How Health Departments Can Work With Schools to Improve K-12 Contact Tracing Programs

October 05, 2021

It is important for health departments to understand and incorporate K-12 classrooms’ unique circumstances into contact tracing policies and programs. Per CDC guidance, health departments should work with schools to identify contact tracing teams and develop protocols; establish clear roles and responsibilities; and select channels for communicating about cases and contacts. Contact tracing programs and policies should be inclusive of all students and staff, and consider school processes and functions, such as those around visitors, school meals, and extra-curricular activities.

Key Considerations

Identify Teams and Develop Protocols

Health departments and schools should identify staff members who will participate in COVID-19 contact tracing and ensure there are enough resources, training, and support to effectively conduct the required activities.
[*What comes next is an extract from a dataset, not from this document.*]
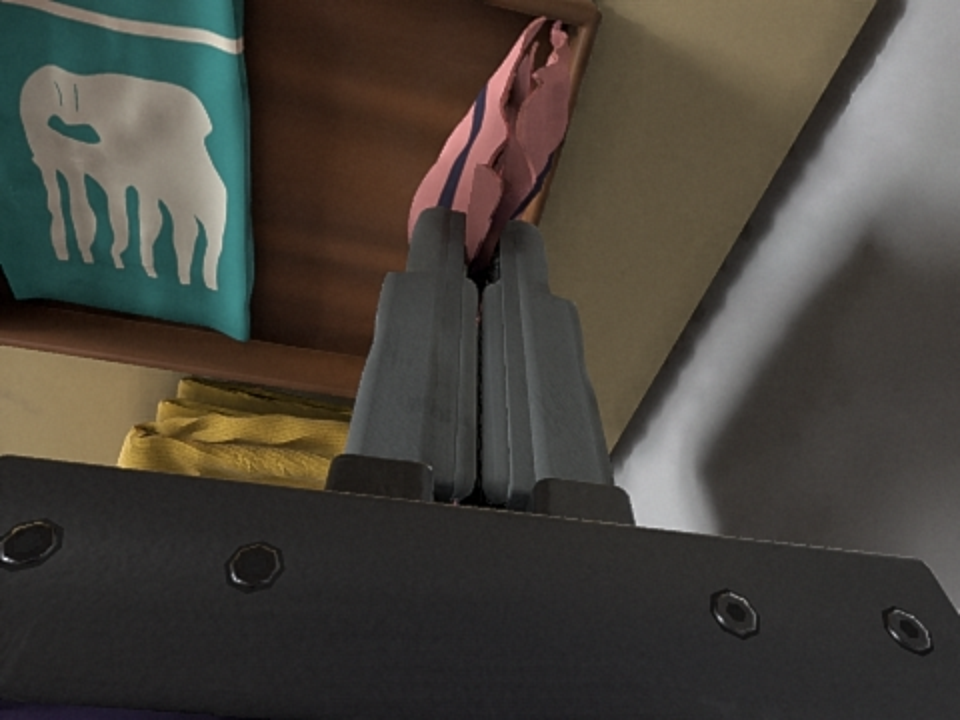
People with little or no contact tracing experience may choose to take an introductory course, such as Making Contact: A Training for COVID-19 Case Investigators and Contact Tracers. Both health department and school staff should be familiar with relevant policies, standard operating procedures and other protocols, or work to develop relevant protocols, keeping in mind the district’s educational infrastructure. The contact tracing team should establish generally agreed-upon procedures for:

  • Exposure notification.
  • Isolation and quarantine.
  • Case investigation and contact tracing prioritization, when applicable
  • Testing strategy, including frequency, prioritization, and referrals to diagnostic testing.
  • Parental consent, when applicable.
  • Confidentiality and privacy concerns.
  • Data collection and reporting.

Establish Clear Roles and Responsibilities

It is critical to define set expectations for members of the contact tracing team to reduce duplicative efforts. For example, team members from K-12 schools may be responsible for excluding cases and contacts from school activities, whereas state and local health departments may be responsible for reporting case and cluster data.

To improve coordination, consider assigning liaisons to communicate with various groups. School liaisons may be used to keep in touch with health departments and parent/teacher associations, while health department liaisons may work with a specific school. Schools may need to coordinate with several health departments, as students may live in a different county than the school they attend. The California Department of Public Health provides a good framework for establishing school liaisons.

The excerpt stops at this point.